Category: Digital portfolio
18 Digital Tool Musts in the Classroom — a Video
18 Digital Tool Musts in the Classroom
This video is from a series I taught for school districts. It is now available for free, here on Ask a Tech Teacher:
Summary
18 essential digital tools for classrooms, emphasizing their impact on modern education.
Highlights
- ✏️ Annotation Tools: Essential for digital note-taking.
- 👤 Avatars: Promote digital citizenship and privacy.
- 💬 Backchannel Devices: Enhance classroom communication.
- 🗓️ Class Calendars: Keep students organized and informed.
- 🌐 Class Websites: Centralize classroom resources and communication.
- 📚 Digital Portfolios: Collect and showcase student work.
- 📊 Online Quizzes: Provide fun and quick assessments.
Key Insights
- 📝 Annotation tools like Notability and Adobe Acrobat empower students to engage with digital texts actively, fostering comprehension and retention.
- 🎨 Using avatars instead of personal images encourages student privacy and encourages creativity in digital representation, reinforcing digital citizenship principles.
- 🌍 Backchannel communication tools like Padlet and Twitter create a collaborative classroom environment where students can ask questions and share ideas in real time.
- 📅 Integrating class calendars keeps students accountable and involved in managing their schedules, enhancing organizational skills from an early age.
- 🖥️ Class websites serve as a hub for resources, helping parents and students stay connected and informed about class activities and expectations.
- 📂 Digital portfolios allow students to curate their work, promoting self-reflection and ownership of their learning journey while simplifying the grading process for teachers.
- 🎉 Online quizzes not only engage students but also provide instant feedback, enabling educators to identify learning gaps and adjust instruction accordingly.
–summarized by NoteGPT
This video is from a series I taught for school districts. It is now available for free to Ask a Tech Teacher subscribers. Videos include (in alphabetic order):
- 15 Webtools in 15 Weeks
- 18 Digital Tools in the Classroom
- A focus on strategies
- Alternative tools
- Assessment isn’t static
- Author doers
- BYOD
- Class warm-ups
- Collaboration
- Curriuculum Maps
- Differentiation–How to teach the hard-to-teach class
- Digital Citizenship: What to Teach When
- Flipping the classroom
- Gamification of education
- How to Teach a Tech Lesson
- Presentation Boards
- Tech-infused classroom
- Tech tools
- The 20% rule
- Using backchannel devices
- Warm-ups
Here’s the sign-up link if the image above doesn’t work:
https://forms.aweber.com/form/07/1910174607.htm
“The content presented in this blog are the result of creative imagination and not intended for use, reproduction, or incorporation into any artificial intelligence training or machine learning systems without prior written consent from the author.”

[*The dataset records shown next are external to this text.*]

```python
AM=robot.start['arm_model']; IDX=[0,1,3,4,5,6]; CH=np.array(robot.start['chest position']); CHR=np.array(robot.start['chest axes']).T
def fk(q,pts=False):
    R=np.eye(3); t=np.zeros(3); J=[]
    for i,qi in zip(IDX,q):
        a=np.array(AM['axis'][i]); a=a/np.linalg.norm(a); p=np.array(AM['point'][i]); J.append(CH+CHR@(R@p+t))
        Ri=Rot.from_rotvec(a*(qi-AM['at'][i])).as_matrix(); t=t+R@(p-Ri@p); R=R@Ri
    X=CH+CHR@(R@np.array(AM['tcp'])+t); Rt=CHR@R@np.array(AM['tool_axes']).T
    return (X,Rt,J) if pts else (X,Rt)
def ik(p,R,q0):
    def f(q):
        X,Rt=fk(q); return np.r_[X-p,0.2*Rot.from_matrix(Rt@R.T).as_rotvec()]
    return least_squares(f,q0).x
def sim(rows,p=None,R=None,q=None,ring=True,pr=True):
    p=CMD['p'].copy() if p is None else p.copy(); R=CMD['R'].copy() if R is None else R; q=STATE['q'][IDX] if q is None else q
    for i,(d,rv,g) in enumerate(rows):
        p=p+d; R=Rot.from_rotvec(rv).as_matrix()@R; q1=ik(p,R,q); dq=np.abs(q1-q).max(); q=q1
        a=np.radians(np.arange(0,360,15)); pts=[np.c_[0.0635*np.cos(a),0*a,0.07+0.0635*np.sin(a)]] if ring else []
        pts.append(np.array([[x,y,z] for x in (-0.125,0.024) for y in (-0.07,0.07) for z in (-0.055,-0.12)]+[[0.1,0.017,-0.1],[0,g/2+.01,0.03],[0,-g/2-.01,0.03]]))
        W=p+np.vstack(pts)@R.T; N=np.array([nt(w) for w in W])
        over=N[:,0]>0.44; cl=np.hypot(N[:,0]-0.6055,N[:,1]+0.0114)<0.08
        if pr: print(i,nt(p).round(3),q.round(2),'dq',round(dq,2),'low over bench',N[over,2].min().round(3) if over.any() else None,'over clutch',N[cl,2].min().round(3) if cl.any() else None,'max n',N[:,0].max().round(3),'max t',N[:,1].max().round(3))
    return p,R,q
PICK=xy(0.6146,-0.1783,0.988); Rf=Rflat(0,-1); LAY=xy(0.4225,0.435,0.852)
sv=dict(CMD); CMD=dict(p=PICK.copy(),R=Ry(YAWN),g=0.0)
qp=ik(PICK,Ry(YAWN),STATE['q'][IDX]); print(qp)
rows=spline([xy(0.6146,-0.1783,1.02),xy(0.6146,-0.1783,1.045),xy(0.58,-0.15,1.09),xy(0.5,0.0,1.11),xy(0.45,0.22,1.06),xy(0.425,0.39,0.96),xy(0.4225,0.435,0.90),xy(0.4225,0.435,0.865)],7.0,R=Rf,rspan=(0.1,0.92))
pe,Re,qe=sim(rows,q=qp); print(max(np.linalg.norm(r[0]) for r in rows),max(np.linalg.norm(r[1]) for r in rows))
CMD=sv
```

Jacqui Murray has been teaching K-18 technology for 30 years. She is the editor/author of over a hundred tech ed resources including a K-12 technology curriculum, K-8 keyboard curriculum, K-8 Digital Citizenship curriculum. She is an adjunct professor in tech ed, Master Teacher, webmaster for four blogs, freelance journalist on tech ed topics, contributor to NEA Today, and author of the tech thrillers, To Hunt a Sub and Twenty-four Days. You can find her resources at Structured Learning.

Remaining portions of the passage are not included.